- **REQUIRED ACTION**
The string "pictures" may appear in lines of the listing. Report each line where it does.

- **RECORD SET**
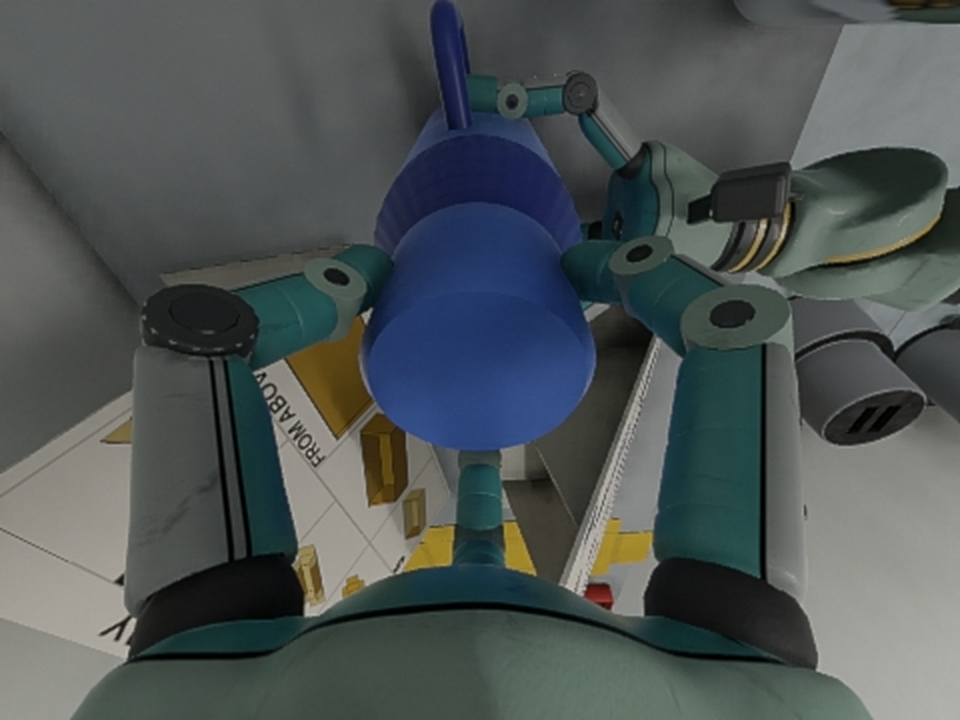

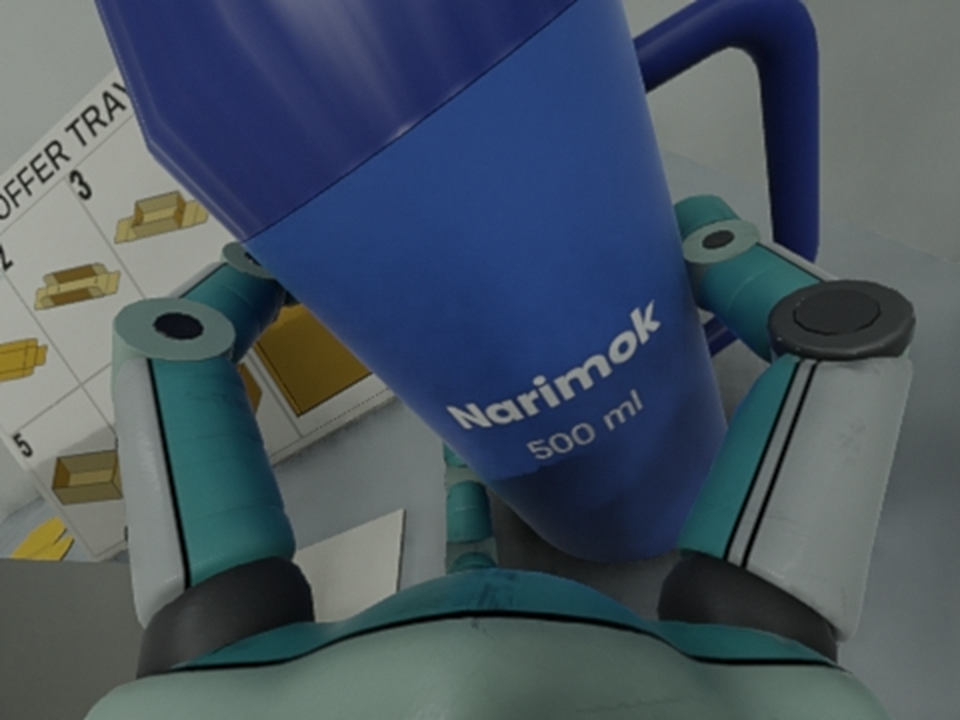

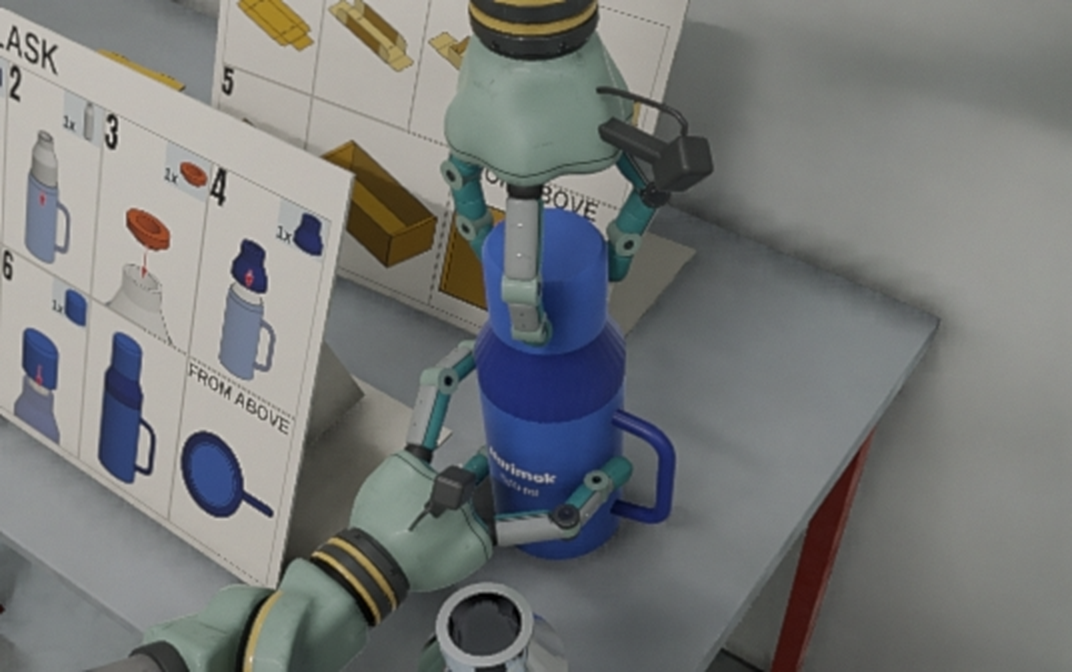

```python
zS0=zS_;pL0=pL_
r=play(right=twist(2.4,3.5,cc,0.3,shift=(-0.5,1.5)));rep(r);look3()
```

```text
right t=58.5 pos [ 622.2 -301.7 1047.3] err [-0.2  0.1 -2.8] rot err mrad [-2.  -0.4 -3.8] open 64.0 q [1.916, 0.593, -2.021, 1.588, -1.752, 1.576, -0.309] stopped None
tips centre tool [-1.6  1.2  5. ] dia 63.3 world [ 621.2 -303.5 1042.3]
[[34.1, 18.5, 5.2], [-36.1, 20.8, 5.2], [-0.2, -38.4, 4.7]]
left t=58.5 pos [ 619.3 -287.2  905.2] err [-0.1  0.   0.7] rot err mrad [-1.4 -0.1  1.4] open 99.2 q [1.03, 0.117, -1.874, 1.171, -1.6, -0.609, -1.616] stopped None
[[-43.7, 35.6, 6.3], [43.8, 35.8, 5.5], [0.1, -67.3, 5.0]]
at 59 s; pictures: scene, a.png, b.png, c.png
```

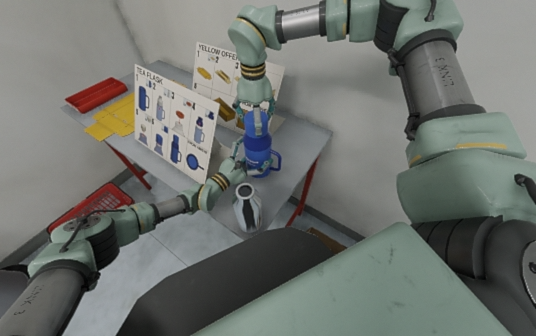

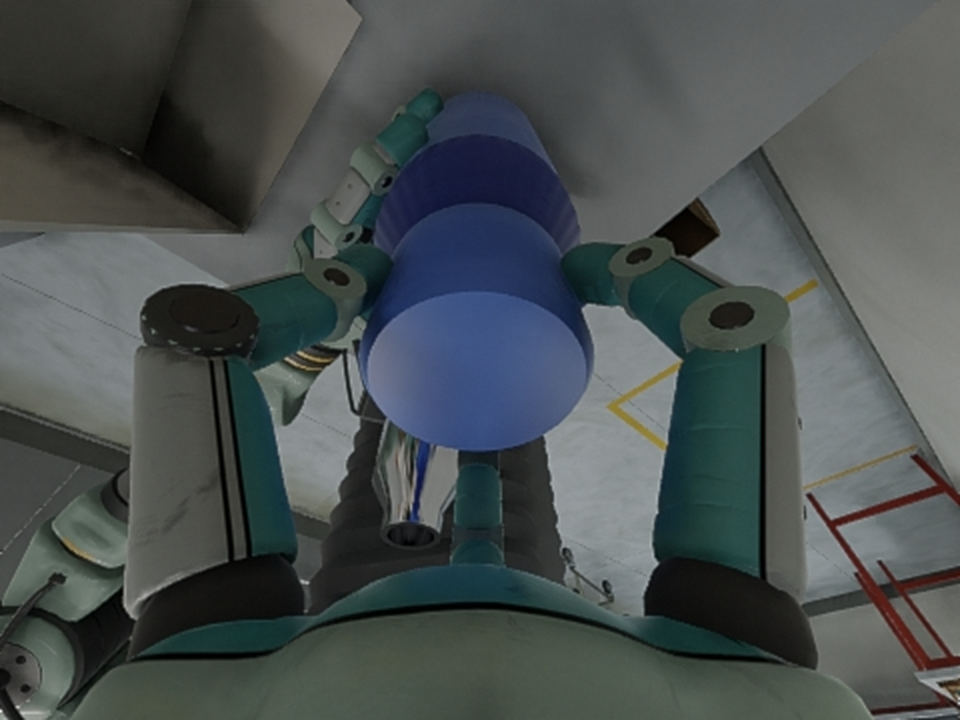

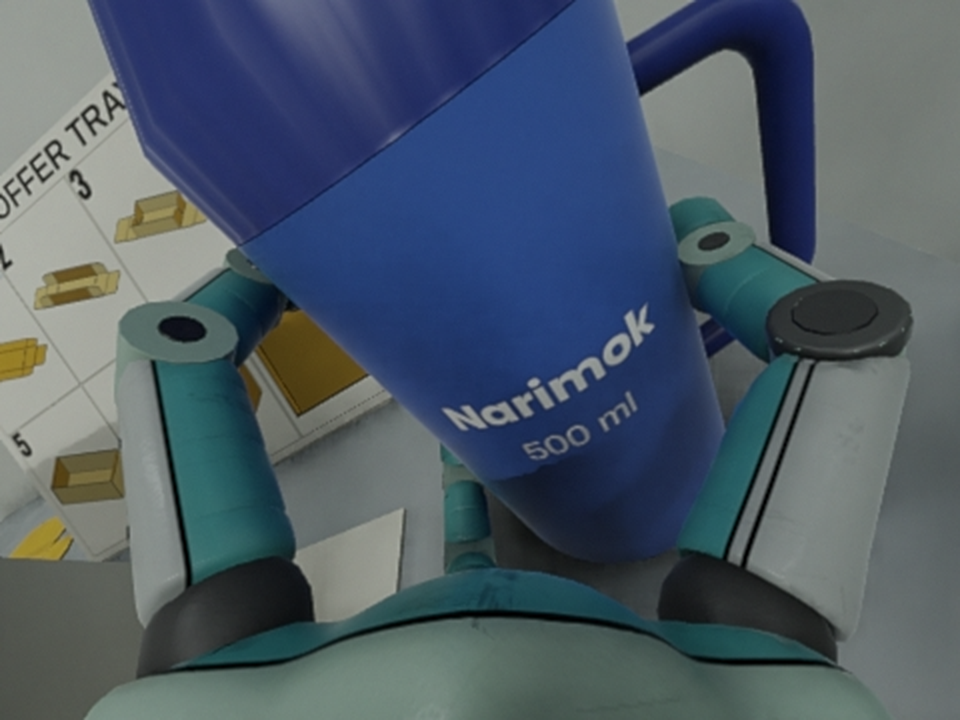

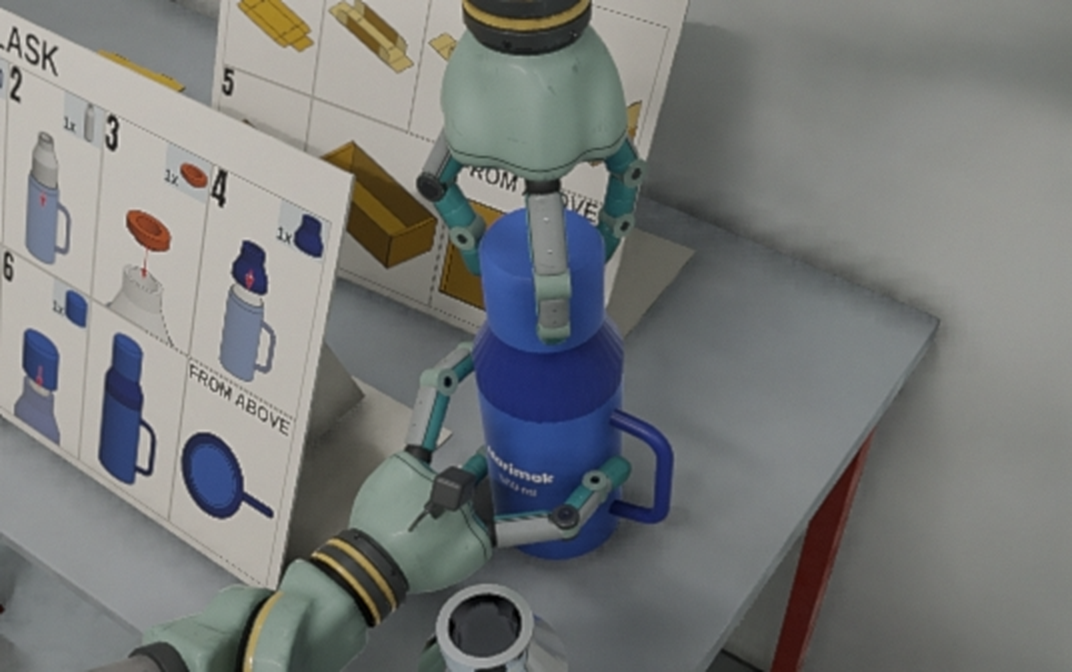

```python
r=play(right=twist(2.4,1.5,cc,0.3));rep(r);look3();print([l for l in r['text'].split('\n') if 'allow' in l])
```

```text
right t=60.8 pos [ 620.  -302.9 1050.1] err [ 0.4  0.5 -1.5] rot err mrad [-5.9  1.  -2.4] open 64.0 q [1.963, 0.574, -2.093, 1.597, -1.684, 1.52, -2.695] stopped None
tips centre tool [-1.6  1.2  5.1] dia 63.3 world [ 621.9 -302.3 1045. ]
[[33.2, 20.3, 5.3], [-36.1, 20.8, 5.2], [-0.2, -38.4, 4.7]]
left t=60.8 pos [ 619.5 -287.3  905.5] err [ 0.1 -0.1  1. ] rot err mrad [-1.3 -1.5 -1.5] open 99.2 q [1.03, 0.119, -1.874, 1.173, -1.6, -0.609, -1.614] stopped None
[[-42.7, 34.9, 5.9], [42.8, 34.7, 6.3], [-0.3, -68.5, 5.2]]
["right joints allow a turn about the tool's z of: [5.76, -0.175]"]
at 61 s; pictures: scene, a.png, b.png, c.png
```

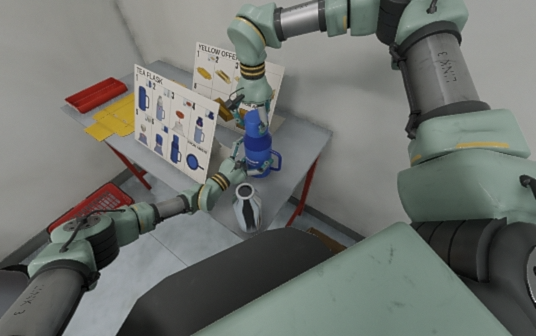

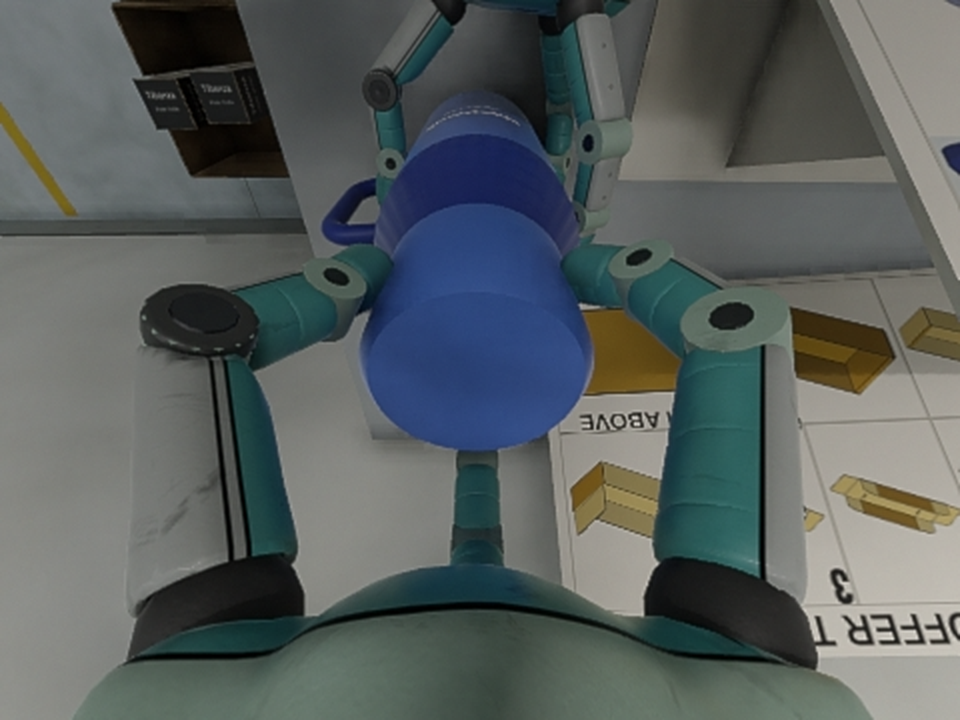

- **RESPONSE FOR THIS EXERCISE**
at 59 s; pictures: scene, a.png, b.png, c.png
at 61 s; pictures: scene, a.png, b.png, c.png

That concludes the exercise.